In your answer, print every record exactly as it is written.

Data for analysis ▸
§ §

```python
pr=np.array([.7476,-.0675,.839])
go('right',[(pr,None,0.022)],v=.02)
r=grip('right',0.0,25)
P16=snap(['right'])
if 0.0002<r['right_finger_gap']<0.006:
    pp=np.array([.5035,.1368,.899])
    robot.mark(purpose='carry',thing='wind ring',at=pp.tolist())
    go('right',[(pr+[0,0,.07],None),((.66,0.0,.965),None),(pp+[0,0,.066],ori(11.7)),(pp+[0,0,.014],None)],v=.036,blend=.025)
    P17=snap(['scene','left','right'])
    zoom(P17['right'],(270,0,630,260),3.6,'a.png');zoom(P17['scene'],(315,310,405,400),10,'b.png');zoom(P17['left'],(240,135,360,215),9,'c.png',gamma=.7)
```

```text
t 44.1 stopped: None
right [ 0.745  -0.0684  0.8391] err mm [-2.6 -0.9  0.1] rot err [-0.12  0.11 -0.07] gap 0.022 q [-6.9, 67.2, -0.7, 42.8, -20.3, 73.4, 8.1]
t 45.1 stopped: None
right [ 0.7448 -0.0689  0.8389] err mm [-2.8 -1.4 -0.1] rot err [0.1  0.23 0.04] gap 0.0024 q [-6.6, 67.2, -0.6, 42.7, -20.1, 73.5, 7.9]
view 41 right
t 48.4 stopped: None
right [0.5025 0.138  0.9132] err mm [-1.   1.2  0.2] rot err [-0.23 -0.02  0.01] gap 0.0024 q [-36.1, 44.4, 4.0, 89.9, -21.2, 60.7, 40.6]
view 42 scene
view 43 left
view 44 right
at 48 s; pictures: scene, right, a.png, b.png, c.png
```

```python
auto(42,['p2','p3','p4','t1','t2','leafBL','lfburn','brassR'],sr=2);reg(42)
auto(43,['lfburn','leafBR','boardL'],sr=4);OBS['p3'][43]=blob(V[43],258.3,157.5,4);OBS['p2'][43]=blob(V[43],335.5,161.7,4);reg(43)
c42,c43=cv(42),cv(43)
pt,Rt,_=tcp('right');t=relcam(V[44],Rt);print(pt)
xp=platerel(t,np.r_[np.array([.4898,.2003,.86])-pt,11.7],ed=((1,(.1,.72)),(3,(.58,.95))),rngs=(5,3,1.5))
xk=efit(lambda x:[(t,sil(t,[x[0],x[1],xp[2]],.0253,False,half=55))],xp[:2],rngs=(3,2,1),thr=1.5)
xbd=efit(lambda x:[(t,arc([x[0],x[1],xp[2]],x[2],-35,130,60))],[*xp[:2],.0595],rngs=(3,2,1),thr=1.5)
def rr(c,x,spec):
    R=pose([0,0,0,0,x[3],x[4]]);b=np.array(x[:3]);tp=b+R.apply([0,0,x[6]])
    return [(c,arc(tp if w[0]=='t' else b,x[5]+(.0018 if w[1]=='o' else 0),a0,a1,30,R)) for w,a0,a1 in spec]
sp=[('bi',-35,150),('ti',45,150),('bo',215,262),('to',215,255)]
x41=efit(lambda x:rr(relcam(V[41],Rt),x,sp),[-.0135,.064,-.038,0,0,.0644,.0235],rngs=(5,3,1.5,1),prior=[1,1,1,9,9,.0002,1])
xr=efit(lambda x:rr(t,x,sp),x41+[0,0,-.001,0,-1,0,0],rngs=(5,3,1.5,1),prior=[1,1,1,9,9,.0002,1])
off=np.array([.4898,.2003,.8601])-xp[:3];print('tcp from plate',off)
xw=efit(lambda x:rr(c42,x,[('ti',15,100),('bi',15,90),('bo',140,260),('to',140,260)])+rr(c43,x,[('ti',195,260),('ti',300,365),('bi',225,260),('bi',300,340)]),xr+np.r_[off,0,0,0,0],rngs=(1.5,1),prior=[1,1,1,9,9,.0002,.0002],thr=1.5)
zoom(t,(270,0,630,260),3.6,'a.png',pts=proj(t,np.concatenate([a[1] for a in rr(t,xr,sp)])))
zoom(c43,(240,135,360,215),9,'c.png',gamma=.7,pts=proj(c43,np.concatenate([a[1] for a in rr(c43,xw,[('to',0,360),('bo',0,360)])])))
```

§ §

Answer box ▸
```python
pr=np.array([.7476,-.0675,.839])
go('right',[(pr,None,0.022)],v=.02)
r=grip('right',0.0,25)
P16=snap(['right'])
if 0.0002<r['right_finger_gap']<0.006:
    pp=np.array([.5035,.1368,.899])
    robot.mark(purpose='carry',thing='wind ring',at=pp.tolist())
    go('right',[(pr+[0,0,.07],None),((.66,0.0,.965),None),(pp+[0,0,.066],ori(11.7)),(pp+[0,0,.014],None)],v=.036,blend=.025)
    P17=snap(['scene','left','right'])
    zoom(P17['right'],(270,0,630,260),3.6,'a.png');zoom(P17['scene'],(315,310,405,400),10,'b.png');zoom(P17['left'],(240,135,360,215),9,'c.png',gamma=.7)
```

```text
t 44.1 stopped: None
right [ 0.745  -0.0684  0.8391] err mm [-2.6 -0.9  0.1] rot err [-0.12  0.11 -0.07] gap 0.022 q [-6.9, 67.2, -0.7, 42.8, -20.3, 73.4, 8.1]
t 45.1 stopped: None
right [ 0.7448 -0.0689  0.8389] err mm [-2.8 -1.4 -0.1] rot err [0.1  0.23 0.04] gap 0.0024 q [-6.6, 67.2, -0.6, 42.7, -20.1, 73.5, 7.9]
view 41 right
t 48.4 stopped: None
right [0.5025 0.138  0.9132] err mm [-1.   1.2  0.2] rot err [-0.23 -0.02  0.01] gap 0.0024 q [-36.1, 44.4, 4.0, 89.9, -21.2, 60.7, 40.6]
view 42 scene
view 43 left
view 44 right
at 48 s; pictures: scene, right, a.png, b.png, c.png
```

```python
auto(42,['p2','p3','p4','t1','t2','leafBL','lfburn','brassR'],sr=2);reg(42)
auto(43,['lfburn','leafBR','boardL'],sr=4);OBS['p3'][43]=blob(V[43],258.3,157.5,4);OBS['p2'][43]=blob(V[43],335.5,161.7,4);reg(43)
c42,c43=cv(42),cv(43)
pt,Rt,_=tcp('right');t=relcam(V[44],Rt);print(pt)
xp=platerel(t,np.r_[np.array([.4898,.2003,.86])-pt,11.7],ed=((1,(.1,.72)),(3,(.58,.95))),rngs=(5,3,1.5))
xk=efit(lambda x:[(t,sil(t,[x[0],x[1],xp[2]],.0253,False,half=55))],xp[:2],rngs=(3,2,1),thr=1.5)
xbd=efit(lambda x:[(t,arc([x[0],x[1],xp[2]],x[2],-35,130,60))],[*xp[:2],.0595],rngs=(3,2,1),thr=1.5)
def rr(c,x,spec):
    R=pose([0,0,0,0,x[3],x[4]]);b=np.array(x[:3]);tp=b+R.apply([0,0,x[6]])
    return [(c,arc(tp if w[0]=='t' else b,x[5]+(.0018 if w[1]=='o' else 0),a0,a1,30,R)) for w,a0,a1 in spec]
sp=[('bi',-35,150),('ti',45,150),('bo',215,262),('to',215,255)]
x41=efit(lambda x:rr(relcam(V[41],Rt),x,sp),[-.0135,.064,-.038,0,0,.0644,.0235],rngs=(5,3,1.5,1),prior=[1,1,1,9,9,.0002,1])
xr=efit(lambda x:rr(t,x,sp),x41+[0,0,-.001,0,-1,0,0],rngs=(5,3,1.5,1),prior=[1,1,1,9,9,.0002,1])
off=np.array([.4898,.2003,.8601])-xp[:3];print('tcp from plate',off)
xw=efit(lambda x:rr(c42,x,[('ti',15,100),('bi',15,90),('bo',140,260),('to',140,260)])+rr(c43,x,[('ti',195,260),('ti',300,365),('bi',225,260),('bi',300,340)]),xr+np.r_[off,0,0,0,0],rngs=(1.5,1),prior=[1,1,1,9,9,.0002,.0002],thr=1.5)
zoom(t,(270,0,630,260),3.6,'a.png',pts=proj(t,np.concatenate([a[1] for a in rr(t,xr,sp)])))
zoom(c43,(240,135,360,215),9,'c.png',gamma=.7,pts=proj(c43,np.concatenate([a[1] for a in rr(c43,xw,[('to',0,360),('bo',0,360)])])))
```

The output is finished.